First: 'the most important job in the world'.

You can argue the Hell out of that but let's go with it. So, isn't it the conservative crowd who always claim that the managers in the private sector deserve their big salaries & bonuses because they are uniquely qualified to do these important jobs - and if women are uniquely qualified to do the even bigger Most-Important-Job-In-the-World, where are their seven figure salaries & bonuses? (Yes, we know the answer.)

As for individual men; I'm bitter and angry and so-fucking-tired-of-this-bullshit but not at all surprised. People like their privileges. Ask most people if they want better welfare & healthcare and they say 'Yeah, good idea' but they don't want to pay any extra tax themselves to achieve it. People like the idea of a clean environment but not if they can't drive their car everywhere or fly five times a year (for whatever reason) or even wear a goddamn sweater or coat instead of turning on the outdoor heater... et fucking cetera.

So most individual men will not lift a finger (doing the cooking or the washing up or even playing with their own goddamn children) to help their partners, let alone take a hit professionally.

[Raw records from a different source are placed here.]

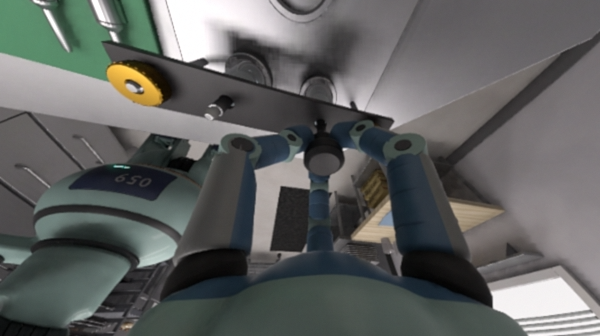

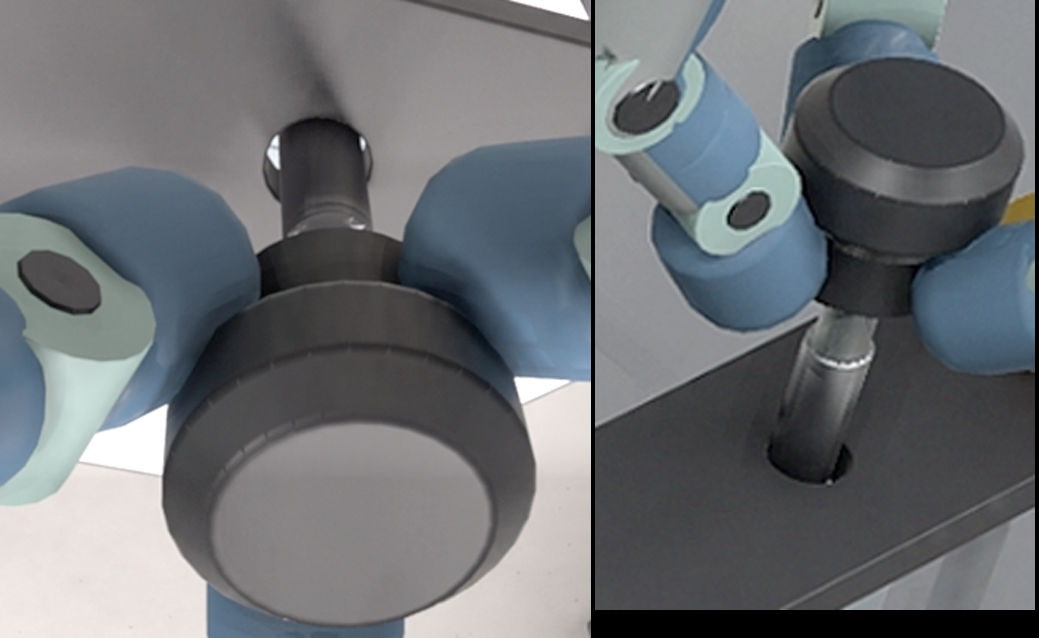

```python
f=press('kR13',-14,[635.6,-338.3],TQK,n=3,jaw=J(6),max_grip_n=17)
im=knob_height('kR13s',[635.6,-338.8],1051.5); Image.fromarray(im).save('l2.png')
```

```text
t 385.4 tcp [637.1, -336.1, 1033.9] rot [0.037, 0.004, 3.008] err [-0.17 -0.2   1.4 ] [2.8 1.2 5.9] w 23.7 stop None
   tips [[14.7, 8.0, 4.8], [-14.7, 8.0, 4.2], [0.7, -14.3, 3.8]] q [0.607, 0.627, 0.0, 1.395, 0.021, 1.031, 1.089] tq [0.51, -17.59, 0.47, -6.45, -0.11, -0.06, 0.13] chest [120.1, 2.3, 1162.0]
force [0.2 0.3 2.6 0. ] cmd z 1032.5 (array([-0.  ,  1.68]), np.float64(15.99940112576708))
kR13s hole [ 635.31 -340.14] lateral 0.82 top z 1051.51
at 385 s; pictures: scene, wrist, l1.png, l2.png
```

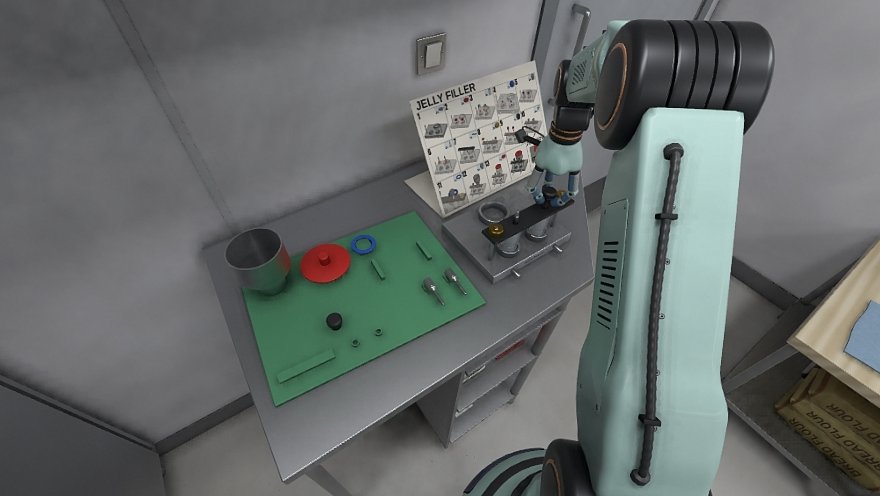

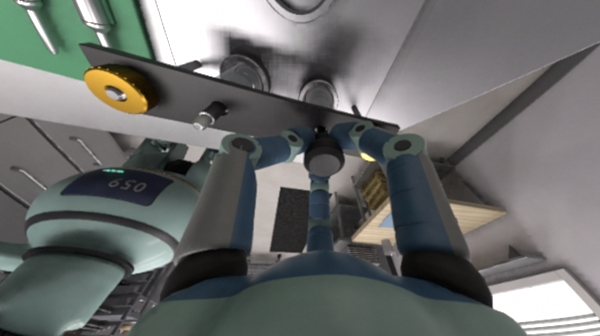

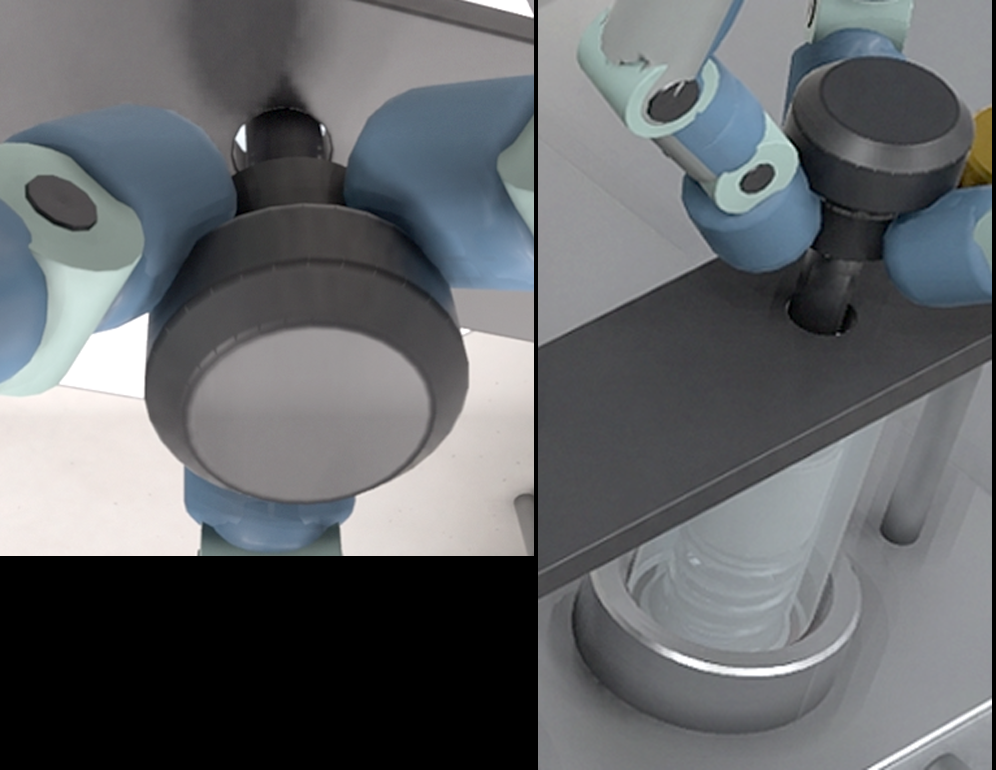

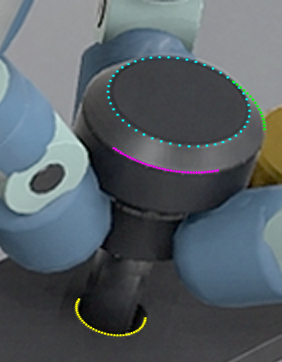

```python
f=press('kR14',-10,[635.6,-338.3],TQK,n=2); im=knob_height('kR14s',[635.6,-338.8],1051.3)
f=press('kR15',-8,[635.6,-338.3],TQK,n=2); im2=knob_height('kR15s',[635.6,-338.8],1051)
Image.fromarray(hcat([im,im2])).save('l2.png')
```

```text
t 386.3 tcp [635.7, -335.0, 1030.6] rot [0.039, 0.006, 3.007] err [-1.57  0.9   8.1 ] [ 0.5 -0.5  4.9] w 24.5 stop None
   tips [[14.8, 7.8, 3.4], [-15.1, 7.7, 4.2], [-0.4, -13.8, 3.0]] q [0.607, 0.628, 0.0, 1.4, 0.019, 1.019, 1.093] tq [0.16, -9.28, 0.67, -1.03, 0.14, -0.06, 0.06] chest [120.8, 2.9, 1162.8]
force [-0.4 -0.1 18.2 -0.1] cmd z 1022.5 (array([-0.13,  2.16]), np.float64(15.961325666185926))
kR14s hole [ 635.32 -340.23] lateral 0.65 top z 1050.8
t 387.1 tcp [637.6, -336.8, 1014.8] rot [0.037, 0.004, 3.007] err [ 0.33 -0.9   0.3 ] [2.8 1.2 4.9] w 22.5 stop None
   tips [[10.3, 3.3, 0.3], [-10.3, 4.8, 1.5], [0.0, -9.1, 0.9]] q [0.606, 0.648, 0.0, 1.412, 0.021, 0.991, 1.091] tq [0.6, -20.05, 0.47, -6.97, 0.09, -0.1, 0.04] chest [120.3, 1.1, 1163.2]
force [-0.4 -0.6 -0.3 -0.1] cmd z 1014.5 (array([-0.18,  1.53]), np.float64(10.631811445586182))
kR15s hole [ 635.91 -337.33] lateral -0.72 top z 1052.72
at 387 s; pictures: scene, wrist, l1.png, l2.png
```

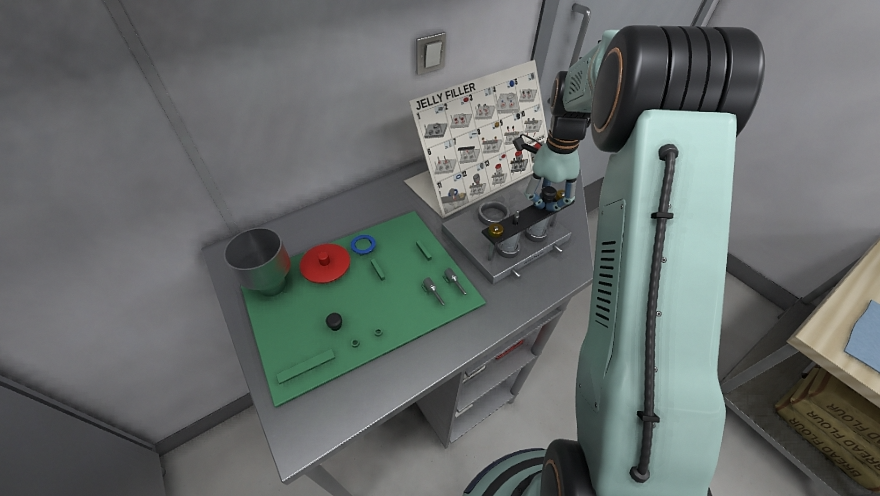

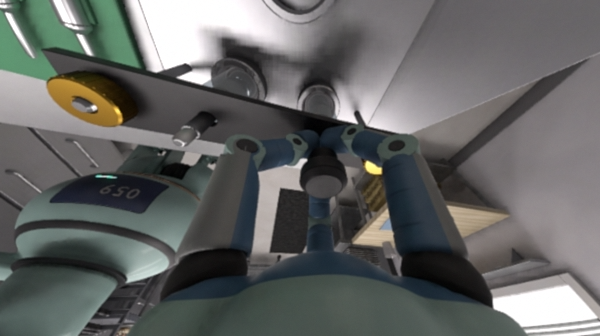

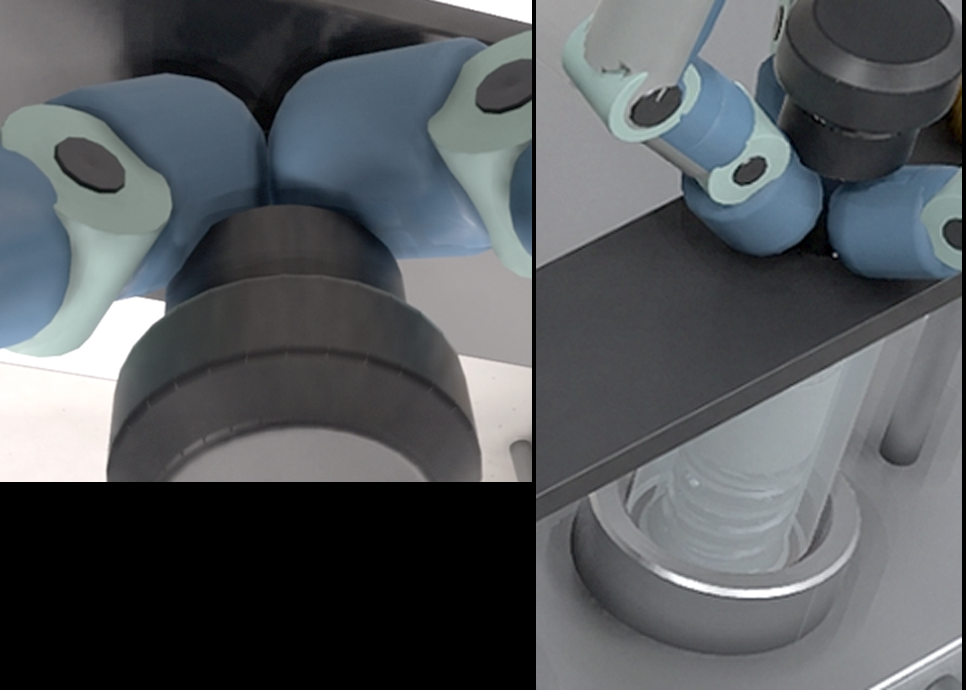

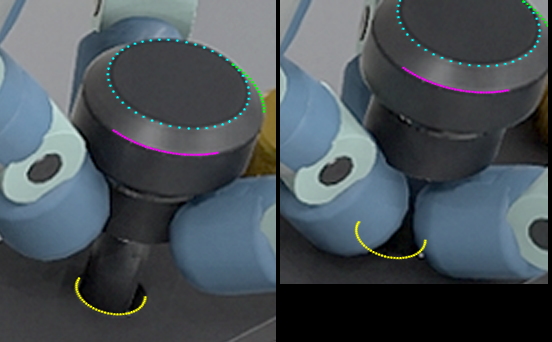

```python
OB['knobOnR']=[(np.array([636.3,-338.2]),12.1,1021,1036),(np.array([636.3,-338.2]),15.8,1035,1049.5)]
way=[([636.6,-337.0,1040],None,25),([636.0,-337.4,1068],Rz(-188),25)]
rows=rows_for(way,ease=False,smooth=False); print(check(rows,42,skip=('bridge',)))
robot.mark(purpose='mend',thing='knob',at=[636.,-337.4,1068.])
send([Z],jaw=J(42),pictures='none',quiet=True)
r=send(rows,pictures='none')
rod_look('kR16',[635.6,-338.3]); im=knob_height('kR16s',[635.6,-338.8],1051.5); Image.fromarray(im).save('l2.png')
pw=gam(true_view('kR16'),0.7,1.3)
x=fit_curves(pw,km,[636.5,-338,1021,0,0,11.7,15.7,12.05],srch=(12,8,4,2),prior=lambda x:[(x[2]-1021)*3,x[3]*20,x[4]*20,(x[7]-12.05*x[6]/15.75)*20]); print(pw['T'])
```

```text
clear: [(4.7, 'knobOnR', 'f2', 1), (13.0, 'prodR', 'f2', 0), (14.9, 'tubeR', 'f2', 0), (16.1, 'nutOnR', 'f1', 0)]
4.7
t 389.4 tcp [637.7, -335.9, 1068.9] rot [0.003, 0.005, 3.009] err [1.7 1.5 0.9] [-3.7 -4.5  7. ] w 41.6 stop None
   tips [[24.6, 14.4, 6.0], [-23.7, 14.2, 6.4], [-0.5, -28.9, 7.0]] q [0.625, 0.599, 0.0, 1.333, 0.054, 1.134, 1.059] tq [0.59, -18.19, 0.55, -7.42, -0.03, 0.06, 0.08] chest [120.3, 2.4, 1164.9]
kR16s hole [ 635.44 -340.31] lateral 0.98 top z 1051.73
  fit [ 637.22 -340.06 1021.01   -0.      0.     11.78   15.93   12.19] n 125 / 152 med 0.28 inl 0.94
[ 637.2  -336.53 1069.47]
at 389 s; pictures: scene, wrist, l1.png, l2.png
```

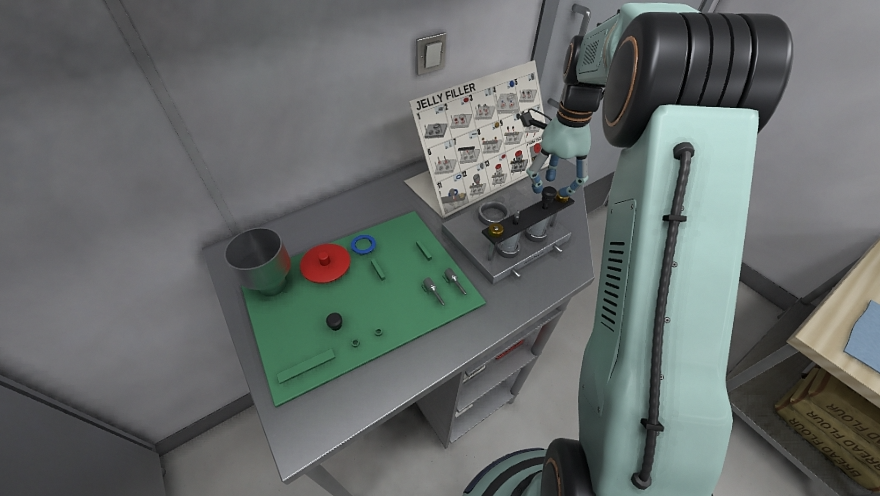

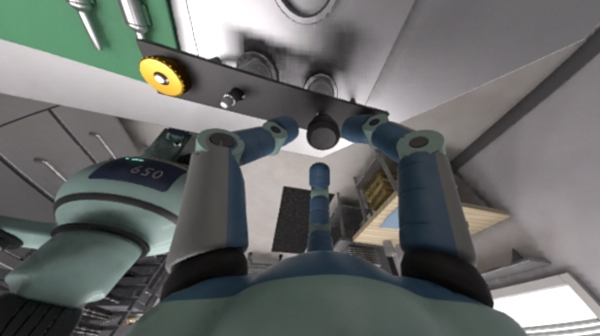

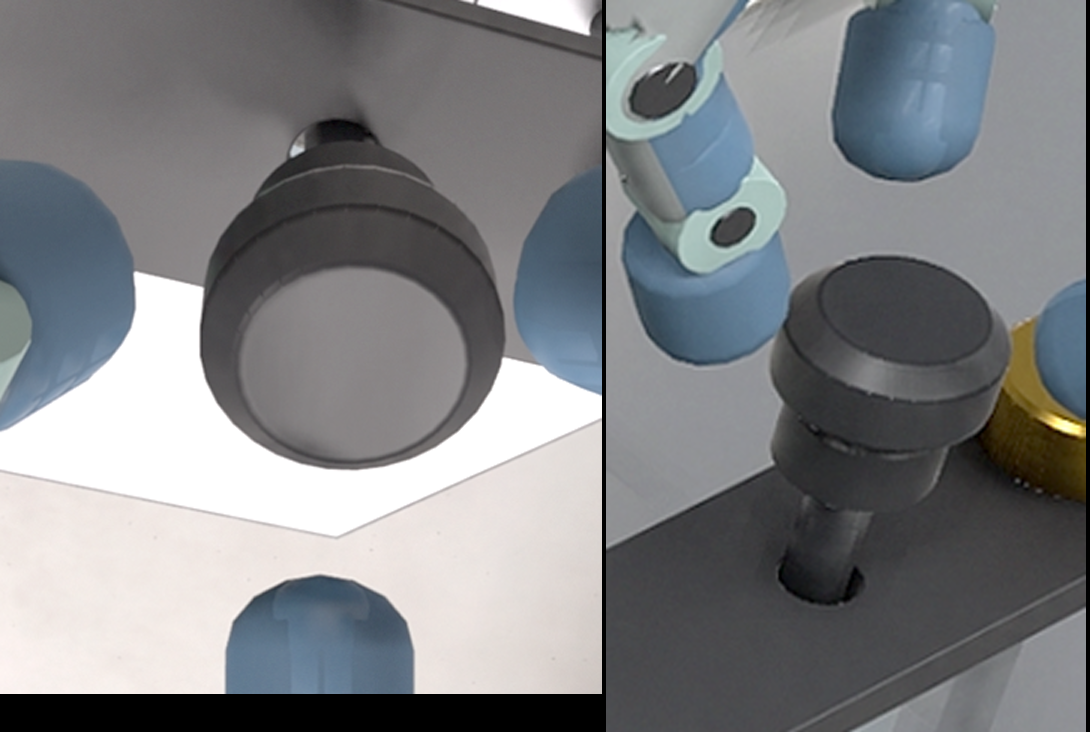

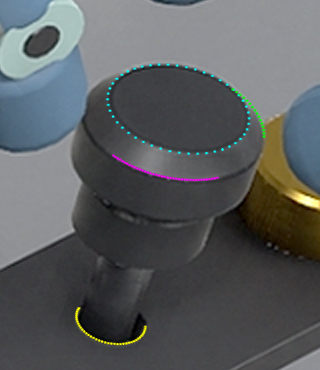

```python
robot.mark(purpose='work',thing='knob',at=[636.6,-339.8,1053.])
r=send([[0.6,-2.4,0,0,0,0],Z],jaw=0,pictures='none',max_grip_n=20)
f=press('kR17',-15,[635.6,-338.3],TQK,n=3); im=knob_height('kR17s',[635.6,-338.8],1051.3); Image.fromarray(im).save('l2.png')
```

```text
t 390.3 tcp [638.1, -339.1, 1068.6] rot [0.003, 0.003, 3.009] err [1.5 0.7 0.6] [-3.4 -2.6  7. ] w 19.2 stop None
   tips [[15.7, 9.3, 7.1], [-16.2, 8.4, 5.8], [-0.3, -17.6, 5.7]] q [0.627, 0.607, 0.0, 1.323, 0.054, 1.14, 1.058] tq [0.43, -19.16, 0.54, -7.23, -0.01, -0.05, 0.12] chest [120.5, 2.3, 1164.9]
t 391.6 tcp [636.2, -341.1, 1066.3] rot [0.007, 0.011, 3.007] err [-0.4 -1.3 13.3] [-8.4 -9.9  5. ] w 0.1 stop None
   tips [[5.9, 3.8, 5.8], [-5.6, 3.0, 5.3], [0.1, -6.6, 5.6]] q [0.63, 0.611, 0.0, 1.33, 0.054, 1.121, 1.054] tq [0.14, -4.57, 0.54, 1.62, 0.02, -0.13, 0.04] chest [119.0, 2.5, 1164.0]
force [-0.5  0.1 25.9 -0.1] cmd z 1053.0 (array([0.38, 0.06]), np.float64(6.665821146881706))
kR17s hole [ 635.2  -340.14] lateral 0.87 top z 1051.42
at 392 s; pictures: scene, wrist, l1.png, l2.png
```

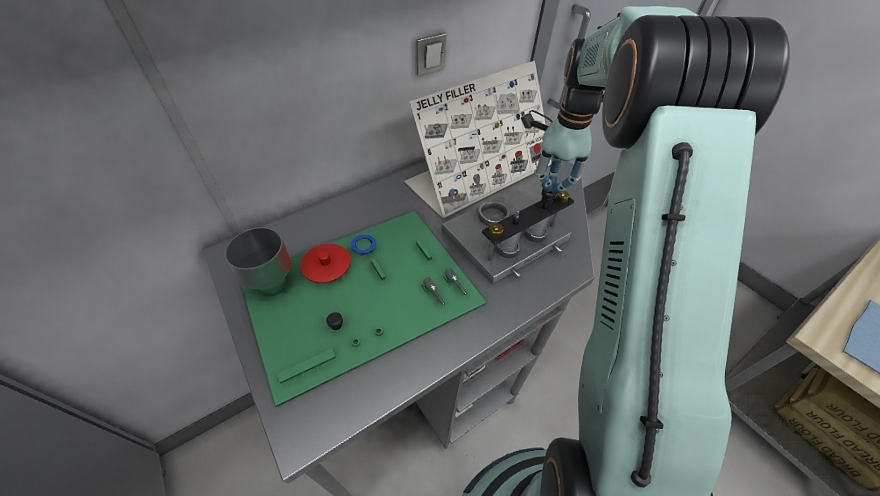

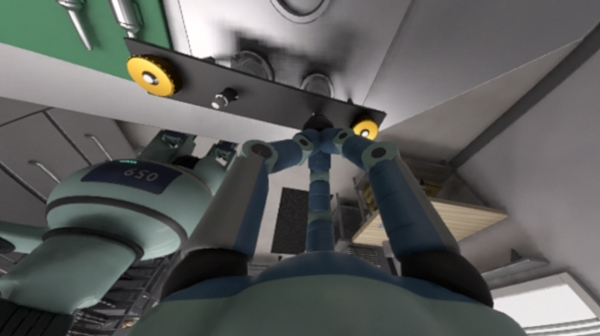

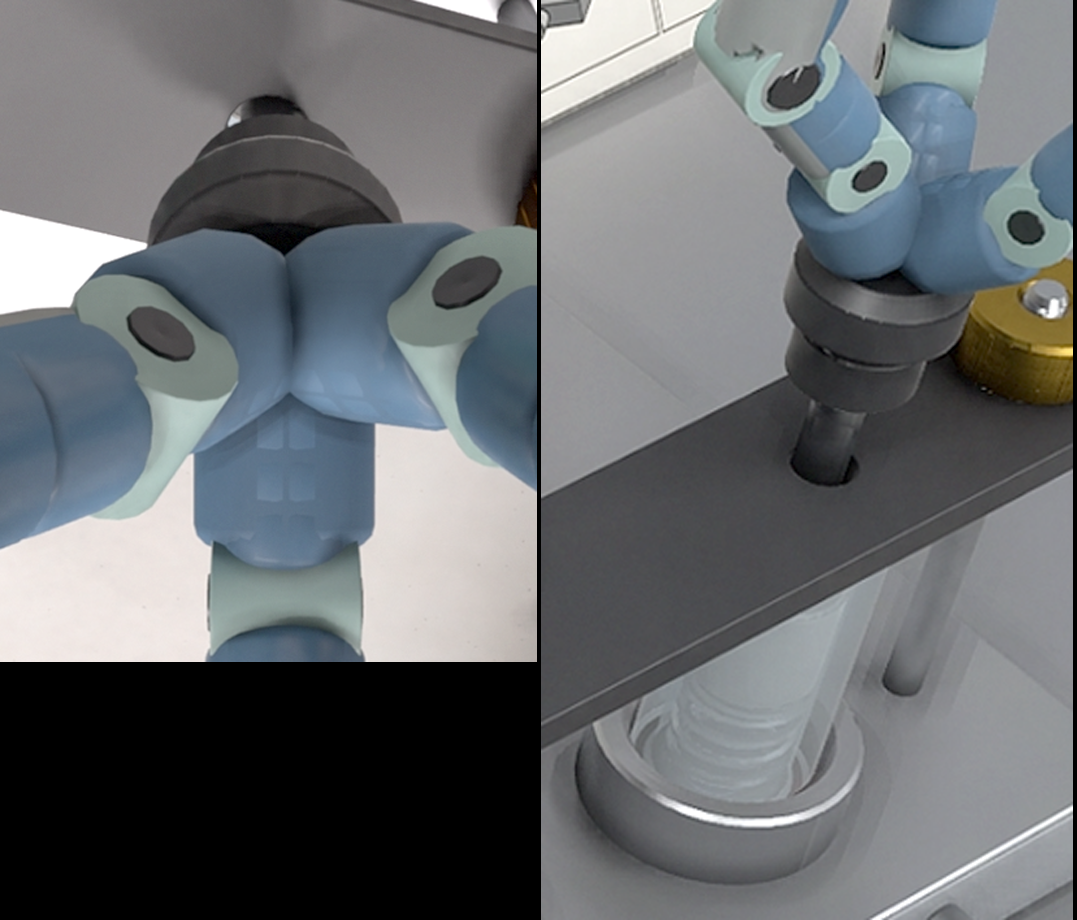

Time for hard truths: most men don't find their partners and their hopes and happiness and ambitions all that important. Sure, they love their wives and girlfriends, as long as it's not too much effort. You know, all those fuckheads who throw no longer wanted or too troublesome pets out of the car? That's, in only VERY slightly hyperbolic terms, your average guy when it comes to their partners.

All right, end of rant - but Jesus, this shit pisses me off.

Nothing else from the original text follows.